Aron'un anlık sessizliği genç kızın beceriksiz bir acelecilikle kitapları kucaklamaya çalışmasına neden olurken genç adamın da o gece yaşananları düşünüp düşünmediğini merak etmekten kendini alamıyordu. Derin bir nefes aldı. Hayatında Rhia gibi biri varken o anı hatırlamadığına emindi.

"İzin ver." Kızın elindeki kitaplara uzanan Aron'un ne ara yanına geldiğinden bile haberi yoktu. Alya genç adamın eli tenine değer değmez sanki yanmış gibi irkilerek geri çekildi.

"Alya..." Aron genç kızın kendisinden bu şekilde rahatsızlık duymasından derin bir üzüntü duyuyordu. Ona korkmasına gerek olmadığını, asla zarar vermeyeceğini söylemek istiyordu. Hatta biliyor olsa özür dileyip, kâğıt üzerindeki evliliklerini gerçek bir evliliğe çevirmek için kendisine bir şans vermesini dileyecekti.

"Ben," dedi Alya tüm cesaretini toplayıp genç adamın bakışlarını karşılarken "Ağır değiller. Kendim taşıyabilirim."
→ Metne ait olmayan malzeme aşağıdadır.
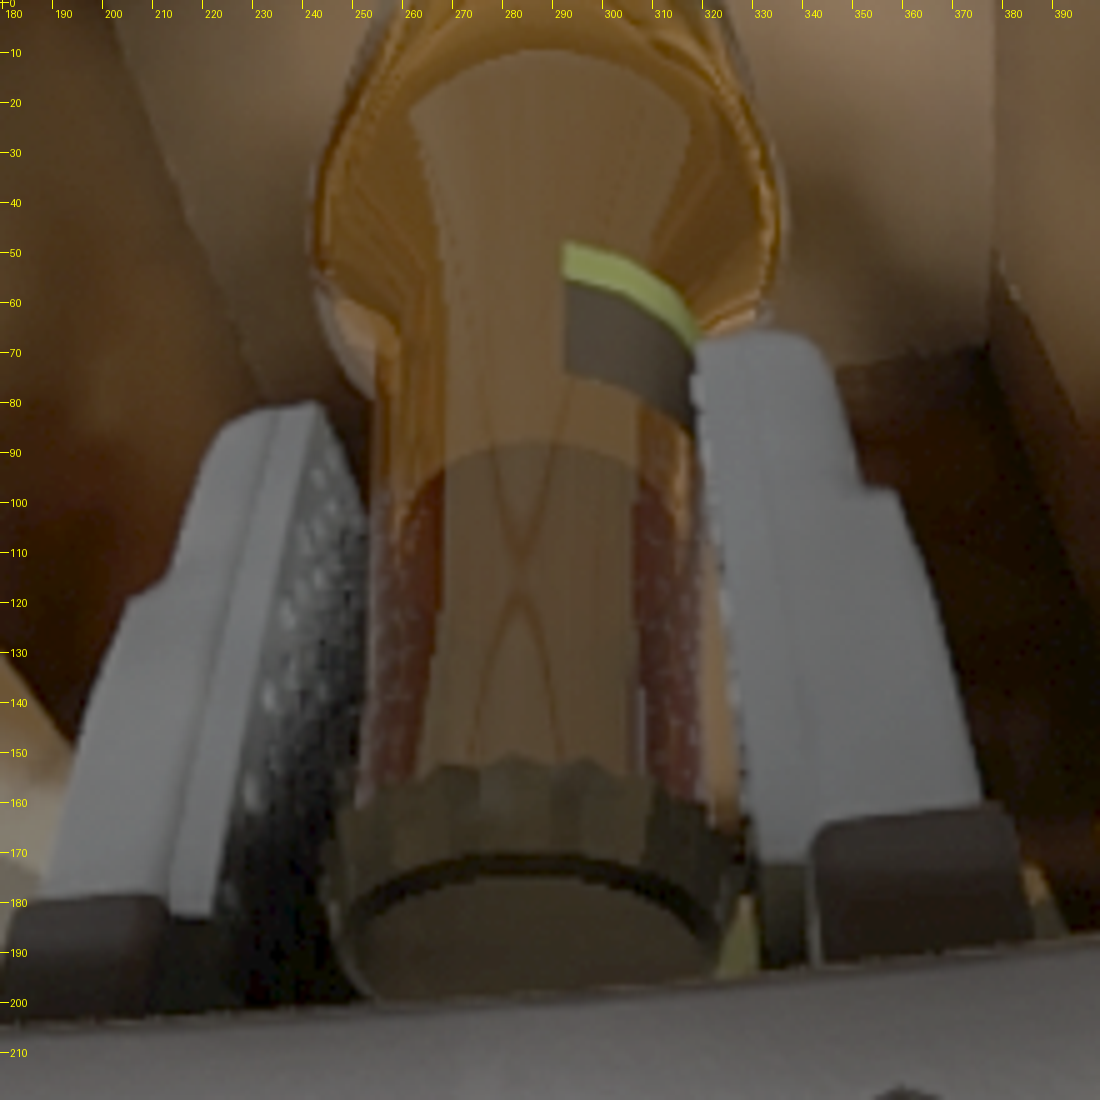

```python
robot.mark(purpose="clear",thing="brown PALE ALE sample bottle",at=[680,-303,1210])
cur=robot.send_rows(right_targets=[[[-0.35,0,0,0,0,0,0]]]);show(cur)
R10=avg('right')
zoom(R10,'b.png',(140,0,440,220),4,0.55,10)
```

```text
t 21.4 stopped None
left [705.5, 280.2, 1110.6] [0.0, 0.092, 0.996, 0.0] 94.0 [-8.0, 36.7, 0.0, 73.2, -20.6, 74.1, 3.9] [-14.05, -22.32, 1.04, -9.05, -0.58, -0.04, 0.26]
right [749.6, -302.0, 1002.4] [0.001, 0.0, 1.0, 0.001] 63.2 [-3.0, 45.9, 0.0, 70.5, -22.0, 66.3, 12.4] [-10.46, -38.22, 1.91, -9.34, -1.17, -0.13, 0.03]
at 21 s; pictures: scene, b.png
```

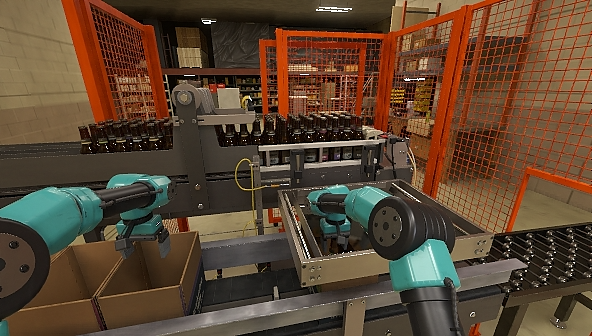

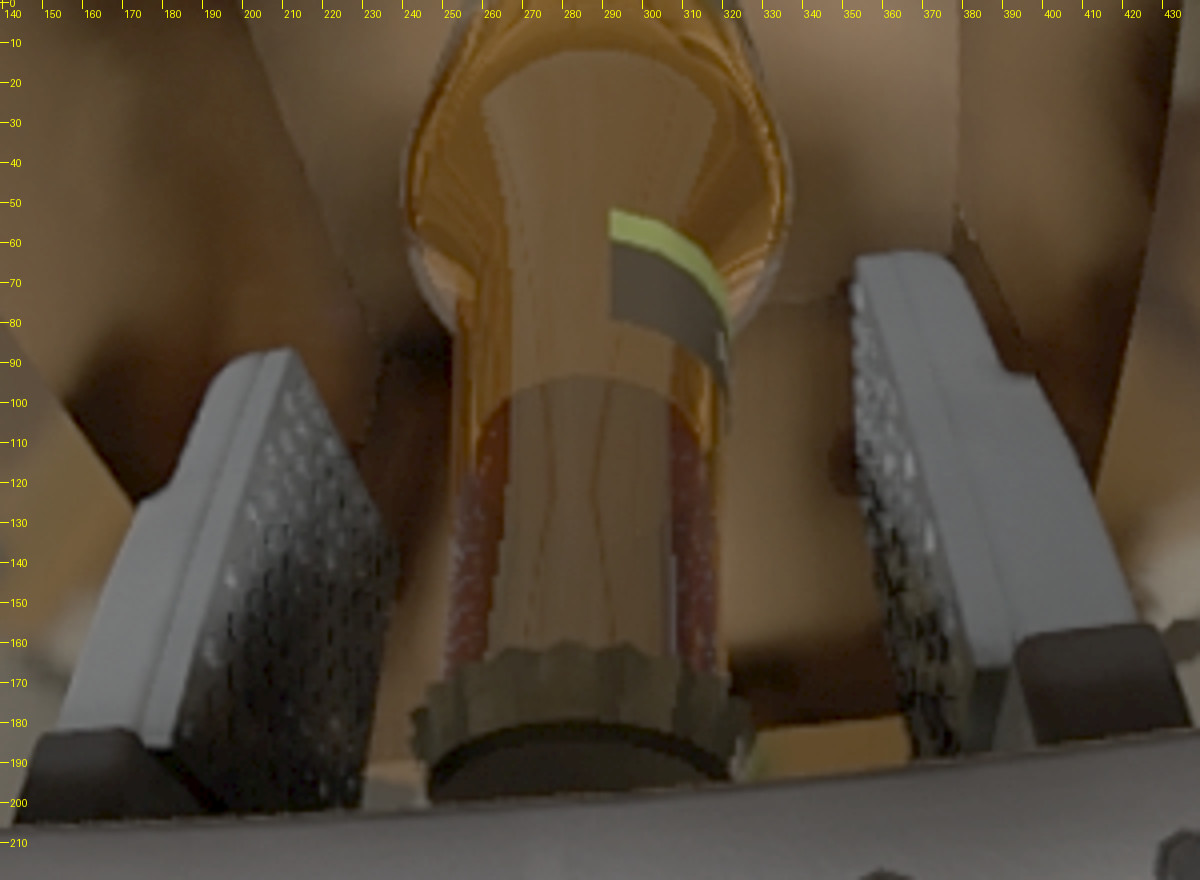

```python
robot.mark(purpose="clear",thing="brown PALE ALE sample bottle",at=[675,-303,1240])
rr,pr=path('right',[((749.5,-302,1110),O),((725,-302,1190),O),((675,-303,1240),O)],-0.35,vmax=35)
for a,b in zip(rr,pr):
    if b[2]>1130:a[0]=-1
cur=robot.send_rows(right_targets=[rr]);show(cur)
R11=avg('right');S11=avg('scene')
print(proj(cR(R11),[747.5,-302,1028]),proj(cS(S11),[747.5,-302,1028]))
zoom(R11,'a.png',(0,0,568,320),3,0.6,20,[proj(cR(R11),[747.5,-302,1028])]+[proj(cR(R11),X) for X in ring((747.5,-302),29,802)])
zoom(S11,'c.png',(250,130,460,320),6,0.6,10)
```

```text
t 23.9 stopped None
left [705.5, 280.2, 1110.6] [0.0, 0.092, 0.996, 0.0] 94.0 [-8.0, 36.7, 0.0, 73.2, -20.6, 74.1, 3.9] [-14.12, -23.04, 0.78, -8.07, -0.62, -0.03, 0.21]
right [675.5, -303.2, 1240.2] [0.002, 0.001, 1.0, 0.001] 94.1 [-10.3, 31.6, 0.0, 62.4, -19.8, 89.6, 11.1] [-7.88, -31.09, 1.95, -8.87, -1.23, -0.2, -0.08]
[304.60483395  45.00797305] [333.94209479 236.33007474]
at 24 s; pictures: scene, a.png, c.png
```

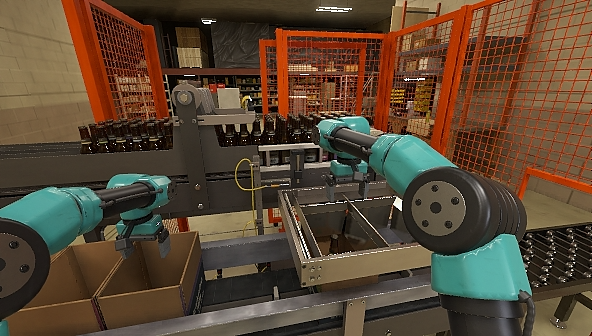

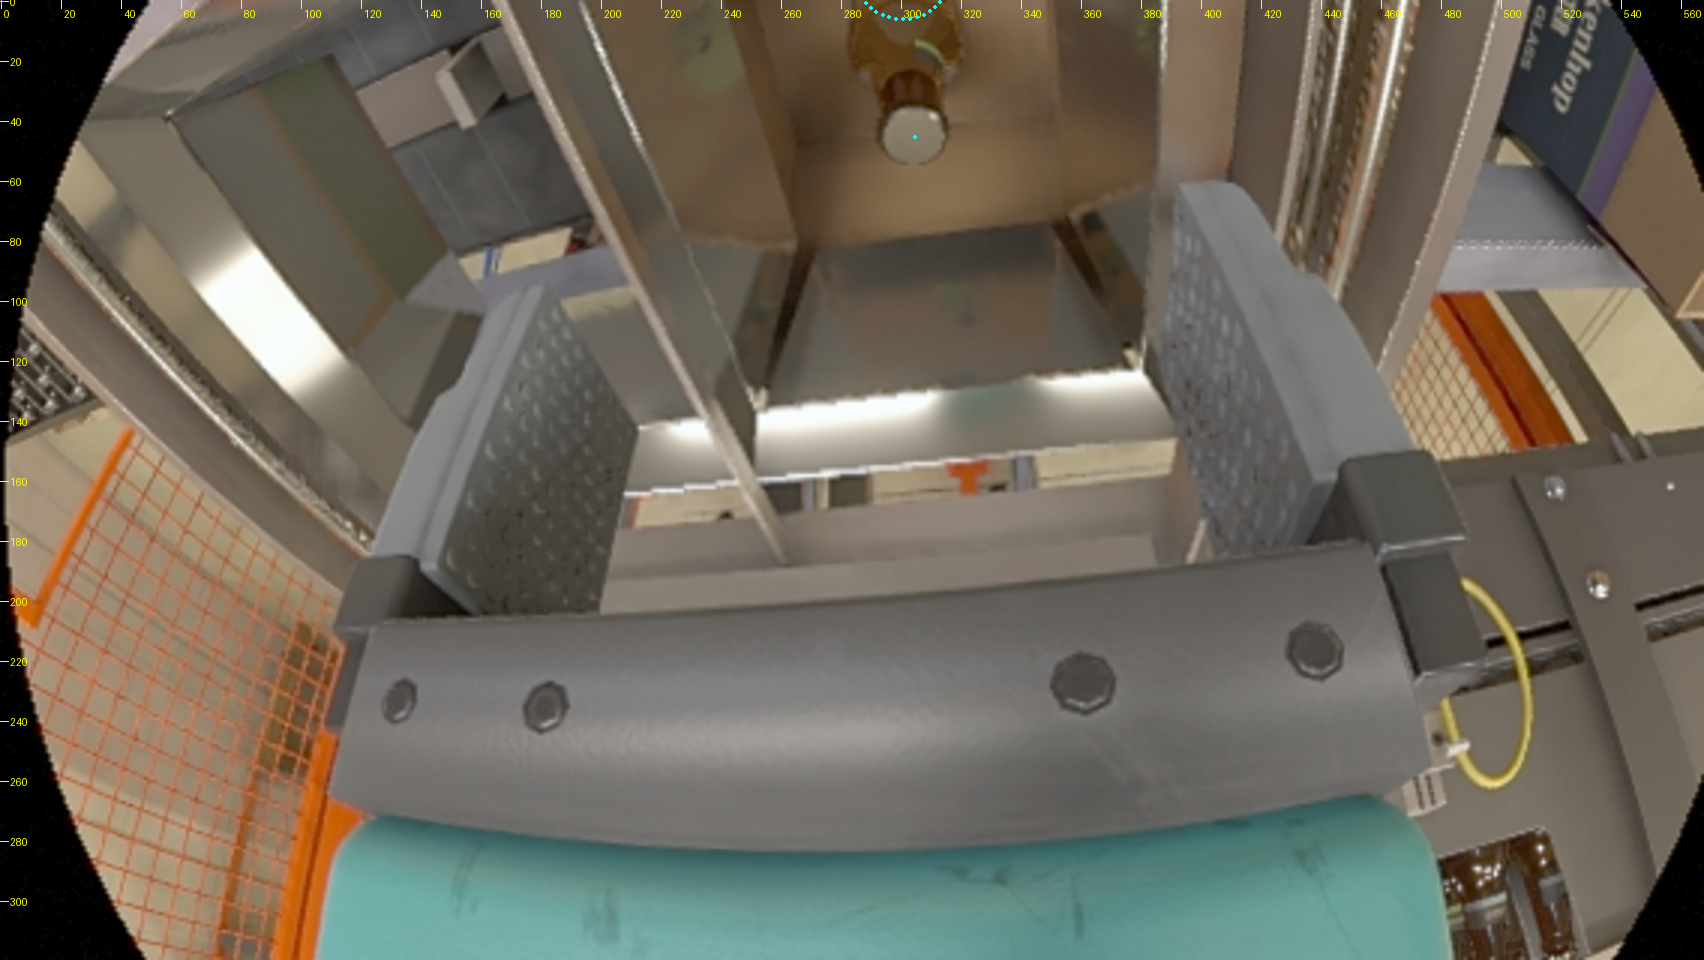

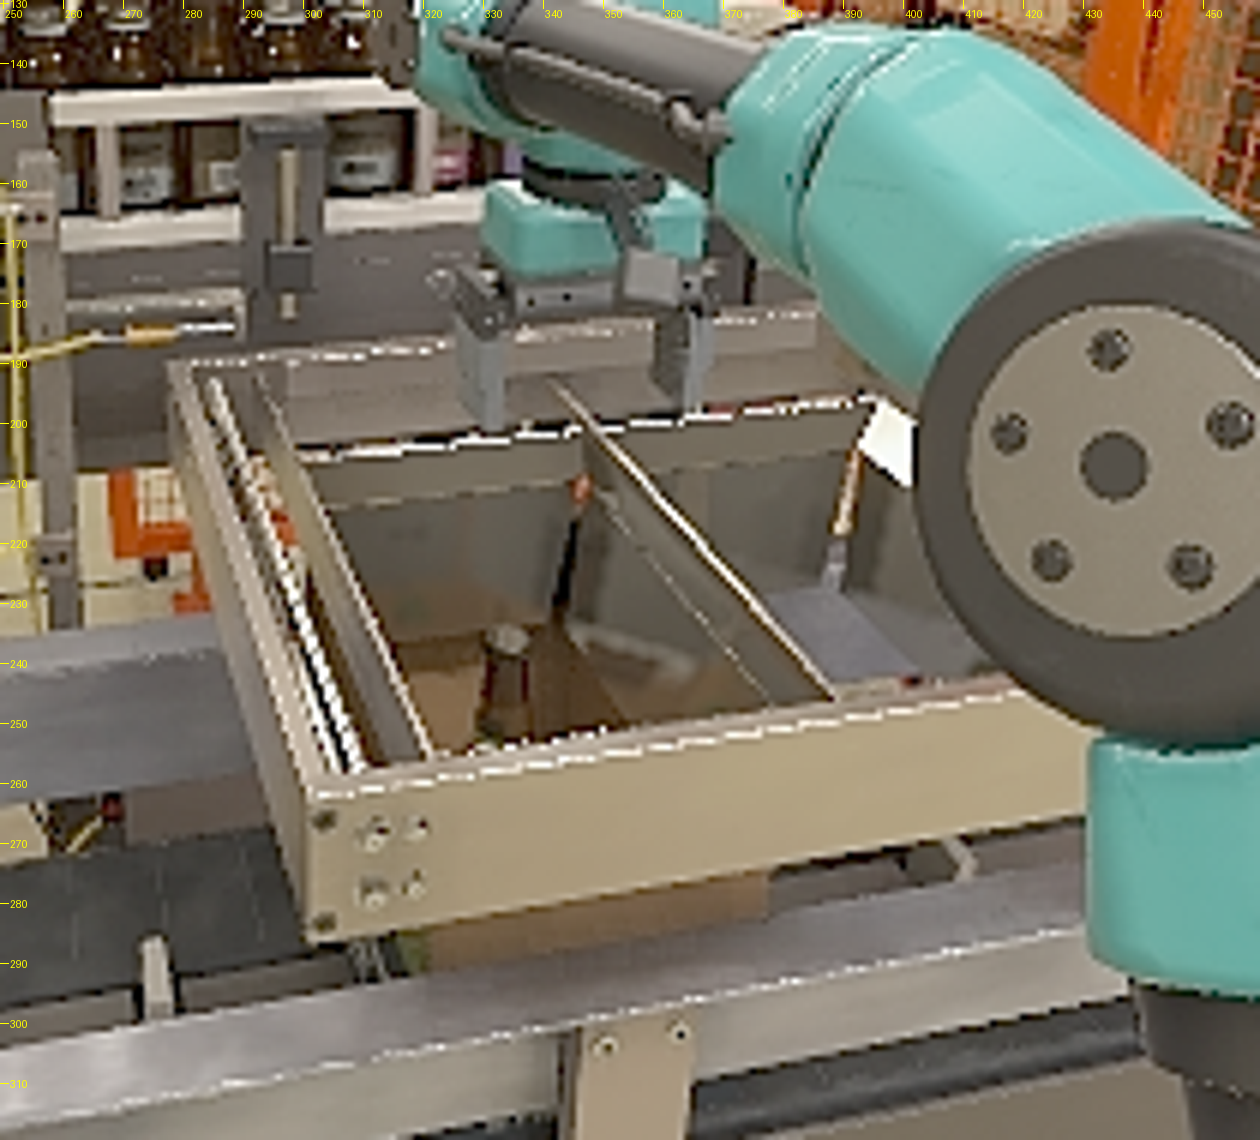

"Sadece yardım etmek istemiştim."

Genç kız kitapları kucaklarken neden kaynaklandığını bilmediği bir öfkeyle "Gerek yok," dedi ve yeni kazandığı gücü kendisini odadan dışarı atıp Aron'dan uzaklaşabilmek için kullandı.

Alya'nın körük gibi inip kalkan göğüs kafesi ve kızarmış yanaklarla çalışma odasından çıktığını gören Tora, basamakları çıkan adımlarını hızlandırıp merdivenin başında durdu ve elindeki kitapların bir kısmını almak için genç kıza uzandı.

"Neyin var? Yoksa Aron seni üzecek bir şey mi yaptı?"

Tora'nın kucağındaki kitapların birkaçını almasına izin verirken homurdandı. "Yardım edecekmiş. Gitsin de sevgilisine yardım etsin!"

Tora hafifçe kaşlarını kaldırırken kızın gösterdiği küçük kıskançlık patlaması keyiflenmesine neden olmuştu. Tahminlerinde yanılmadığından artık emindi ve kuzeni ne kadar âşıksa yanında yürüyen genç kız da en az onun kadar çaresizdi. Alya dudaklarından dökülen saçma sözcüklerin farkına vararak sessizce "Üzgünüm," diye mırıldandı. Neden böyle bir şey söylediğini, neden bu kadar öfkelendiğini bilmiyordu. Sevgilisinden bahsetmekte nereden çıkmıştı şimdi? Belki de kendisi böyle kapana kısılmış hissederken genç adamın umursamaz davranışları, keyfince istediğiyle gönül eğlendirmesiydi sinirine dokunan. Hadi, kendisine bilmeyerek imzalatılan evrakları anlıyordu peki ya Aron? O da mı kandırılmıştı? Bilerek imzaladıysa istediğini alamadığının ertesi günü eski sevgilisiyle buluşması ne anlama geliyordu? Bir kez olsun konuşmamışlardı bile.